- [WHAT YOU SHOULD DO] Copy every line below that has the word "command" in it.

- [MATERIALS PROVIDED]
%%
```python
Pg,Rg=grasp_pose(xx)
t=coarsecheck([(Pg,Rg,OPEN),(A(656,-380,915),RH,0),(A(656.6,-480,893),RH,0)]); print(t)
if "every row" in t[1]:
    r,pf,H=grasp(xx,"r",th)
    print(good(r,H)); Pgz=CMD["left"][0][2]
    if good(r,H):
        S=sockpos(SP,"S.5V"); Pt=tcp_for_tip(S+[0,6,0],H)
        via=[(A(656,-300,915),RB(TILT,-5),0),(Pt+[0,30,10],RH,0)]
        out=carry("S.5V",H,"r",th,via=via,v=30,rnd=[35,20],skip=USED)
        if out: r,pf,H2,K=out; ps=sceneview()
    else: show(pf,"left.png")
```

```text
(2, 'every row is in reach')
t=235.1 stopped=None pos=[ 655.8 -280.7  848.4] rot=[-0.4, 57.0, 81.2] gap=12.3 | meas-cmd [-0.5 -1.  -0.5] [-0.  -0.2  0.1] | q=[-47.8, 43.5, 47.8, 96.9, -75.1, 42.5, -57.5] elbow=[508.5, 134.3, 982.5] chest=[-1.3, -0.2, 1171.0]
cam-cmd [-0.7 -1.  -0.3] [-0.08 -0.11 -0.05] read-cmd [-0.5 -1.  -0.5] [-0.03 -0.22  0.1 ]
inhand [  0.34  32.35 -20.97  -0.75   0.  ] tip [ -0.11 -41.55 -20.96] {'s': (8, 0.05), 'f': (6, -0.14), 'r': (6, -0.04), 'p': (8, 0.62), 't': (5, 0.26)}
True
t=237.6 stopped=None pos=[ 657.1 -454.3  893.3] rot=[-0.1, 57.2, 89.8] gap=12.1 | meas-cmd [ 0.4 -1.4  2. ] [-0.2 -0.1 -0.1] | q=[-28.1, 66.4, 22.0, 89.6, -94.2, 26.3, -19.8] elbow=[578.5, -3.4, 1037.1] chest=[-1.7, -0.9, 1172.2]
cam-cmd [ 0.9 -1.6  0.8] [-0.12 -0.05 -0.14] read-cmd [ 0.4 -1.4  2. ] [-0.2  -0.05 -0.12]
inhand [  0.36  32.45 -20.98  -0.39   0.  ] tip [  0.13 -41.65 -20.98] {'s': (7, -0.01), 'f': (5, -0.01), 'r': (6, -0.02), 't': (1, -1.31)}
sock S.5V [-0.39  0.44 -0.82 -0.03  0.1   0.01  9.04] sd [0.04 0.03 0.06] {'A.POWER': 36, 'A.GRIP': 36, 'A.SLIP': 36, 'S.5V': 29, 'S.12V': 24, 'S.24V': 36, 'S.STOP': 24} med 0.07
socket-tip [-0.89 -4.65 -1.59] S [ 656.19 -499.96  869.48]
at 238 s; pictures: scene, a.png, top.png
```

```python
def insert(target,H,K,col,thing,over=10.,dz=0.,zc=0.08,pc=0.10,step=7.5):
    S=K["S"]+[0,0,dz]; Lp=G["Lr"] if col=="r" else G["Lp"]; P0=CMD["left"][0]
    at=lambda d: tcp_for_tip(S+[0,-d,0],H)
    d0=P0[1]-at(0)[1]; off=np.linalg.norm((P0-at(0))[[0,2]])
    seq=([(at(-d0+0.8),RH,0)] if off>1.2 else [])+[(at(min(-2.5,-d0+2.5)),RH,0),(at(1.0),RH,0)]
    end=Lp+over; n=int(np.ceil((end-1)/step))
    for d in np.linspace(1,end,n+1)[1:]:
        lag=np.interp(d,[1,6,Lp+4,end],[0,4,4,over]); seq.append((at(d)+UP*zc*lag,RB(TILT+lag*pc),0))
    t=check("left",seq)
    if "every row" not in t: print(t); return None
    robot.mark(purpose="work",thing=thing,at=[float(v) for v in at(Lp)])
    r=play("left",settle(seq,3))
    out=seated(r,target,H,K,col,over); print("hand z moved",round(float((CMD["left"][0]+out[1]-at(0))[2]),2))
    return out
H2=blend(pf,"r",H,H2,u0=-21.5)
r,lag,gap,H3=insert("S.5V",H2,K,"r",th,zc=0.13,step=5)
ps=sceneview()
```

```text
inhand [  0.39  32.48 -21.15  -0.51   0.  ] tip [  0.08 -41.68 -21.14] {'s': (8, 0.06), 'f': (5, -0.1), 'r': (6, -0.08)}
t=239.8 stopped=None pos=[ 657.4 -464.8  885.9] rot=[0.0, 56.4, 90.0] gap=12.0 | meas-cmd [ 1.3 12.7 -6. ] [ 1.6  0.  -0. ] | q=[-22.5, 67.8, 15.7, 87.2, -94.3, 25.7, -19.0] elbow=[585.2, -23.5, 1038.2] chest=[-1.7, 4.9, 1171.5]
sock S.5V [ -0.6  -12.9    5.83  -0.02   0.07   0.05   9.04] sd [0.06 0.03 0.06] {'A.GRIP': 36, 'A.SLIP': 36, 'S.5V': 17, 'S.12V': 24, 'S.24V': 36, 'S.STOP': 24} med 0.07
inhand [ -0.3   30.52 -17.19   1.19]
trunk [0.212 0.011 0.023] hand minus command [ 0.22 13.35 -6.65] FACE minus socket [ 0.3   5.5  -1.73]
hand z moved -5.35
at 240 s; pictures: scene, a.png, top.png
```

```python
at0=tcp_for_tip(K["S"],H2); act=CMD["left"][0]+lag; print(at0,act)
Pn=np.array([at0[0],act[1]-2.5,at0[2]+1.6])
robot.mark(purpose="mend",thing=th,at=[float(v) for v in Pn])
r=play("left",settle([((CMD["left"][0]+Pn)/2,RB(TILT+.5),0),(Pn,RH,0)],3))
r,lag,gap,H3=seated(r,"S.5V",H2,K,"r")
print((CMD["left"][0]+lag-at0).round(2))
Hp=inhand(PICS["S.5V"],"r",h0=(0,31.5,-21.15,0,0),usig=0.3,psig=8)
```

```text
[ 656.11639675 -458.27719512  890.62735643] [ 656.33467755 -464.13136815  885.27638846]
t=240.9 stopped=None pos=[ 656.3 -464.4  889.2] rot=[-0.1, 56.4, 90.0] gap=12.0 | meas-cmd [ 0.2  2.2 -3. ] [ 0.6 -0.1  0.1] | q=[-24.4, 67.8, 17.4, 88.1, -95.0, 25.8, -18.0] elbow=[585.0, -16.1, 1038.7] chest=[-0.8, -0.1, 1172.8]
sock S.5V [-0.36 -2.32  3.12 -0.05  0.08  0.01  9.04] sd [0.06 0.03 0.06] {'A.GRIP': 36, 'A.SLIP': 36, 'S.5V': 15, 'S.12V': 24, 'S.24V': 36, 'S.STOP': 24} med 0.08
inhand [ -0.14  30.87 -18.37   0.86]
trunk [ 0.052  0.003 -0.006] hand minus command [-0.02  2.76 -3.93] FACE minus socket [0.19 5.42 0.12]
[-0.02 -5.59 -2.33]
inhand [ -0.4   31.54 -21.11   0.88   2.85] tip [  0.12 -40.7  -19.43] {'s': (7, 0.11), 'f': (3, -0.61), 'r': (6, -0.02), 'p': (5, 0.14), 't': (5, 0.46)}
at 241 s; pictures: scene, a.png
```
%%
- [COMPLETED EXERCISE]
trunk [0.212 0.011 0.023] hand minus command [ 0.22 13.35 -6.65] FACE minus socket [ 0.3   5.5  -1.73]
trunk [ 0.052  0.003 -0.006] hand minus command [-0.02  2.76 -3.93] FACE minus socket [0.19 5.42 0.12]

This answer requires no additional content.